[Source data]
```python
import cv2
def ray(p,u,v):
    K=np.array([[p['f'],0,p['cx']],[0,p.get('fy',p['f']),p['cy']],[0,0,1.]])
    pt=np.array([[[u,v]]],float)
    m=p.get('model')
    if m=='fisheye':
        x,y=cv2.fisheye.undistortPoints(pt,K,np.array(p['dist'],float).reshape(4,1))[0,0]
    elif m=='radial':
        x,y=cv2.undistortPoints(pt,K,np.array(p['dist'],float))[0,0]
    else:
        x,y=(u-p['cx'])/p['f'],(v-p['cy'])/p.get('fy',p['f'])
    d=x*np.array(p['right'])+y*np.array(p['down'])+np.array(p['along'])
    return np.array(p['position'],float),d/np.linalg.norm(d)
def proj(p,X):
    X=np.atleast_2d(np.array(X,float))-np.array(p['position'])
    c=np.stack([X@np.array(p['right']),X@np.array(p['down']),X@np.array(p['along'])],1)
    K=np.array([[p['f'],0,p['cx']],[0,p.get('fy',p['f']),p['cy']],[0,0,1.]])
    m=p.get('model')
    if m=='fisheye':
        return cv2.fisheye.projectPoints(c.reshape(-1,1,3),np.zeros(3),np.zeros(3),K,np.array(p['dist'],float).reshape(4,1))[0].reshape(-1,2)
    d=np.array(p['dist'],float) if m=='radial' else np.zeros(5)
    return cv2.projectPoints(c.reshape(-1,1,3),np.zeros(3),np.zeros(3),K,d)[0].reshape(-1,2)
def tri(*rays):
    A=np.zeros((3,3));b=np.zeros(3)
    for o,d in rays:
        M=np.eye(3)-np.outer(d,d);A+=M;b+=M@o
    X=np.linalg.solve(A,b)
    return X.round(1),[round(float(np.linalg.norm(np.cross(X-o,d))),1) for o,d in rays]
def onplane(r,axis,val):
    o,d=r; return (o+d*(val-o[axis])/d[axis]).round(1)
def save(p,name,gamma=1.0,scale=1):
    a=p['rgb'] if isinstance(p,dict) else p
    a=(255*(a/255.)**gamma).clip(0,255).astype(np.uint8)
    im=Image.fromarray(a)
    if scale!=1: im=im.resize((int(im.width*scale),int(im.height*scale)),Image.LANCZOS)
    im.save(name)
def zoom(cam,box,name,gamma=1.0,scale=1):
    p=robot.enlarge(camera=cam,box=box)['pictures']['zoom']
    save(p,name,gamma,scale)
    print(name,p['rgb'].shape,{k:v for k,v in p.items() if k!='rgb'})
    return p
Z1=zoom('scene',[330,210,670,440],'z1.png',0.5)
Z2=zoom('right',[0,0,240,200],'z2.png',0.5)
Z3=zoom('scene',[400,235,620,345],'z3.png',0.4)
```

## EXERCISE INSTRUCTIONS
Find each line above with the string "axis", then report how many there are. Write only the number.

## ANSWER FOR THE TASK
2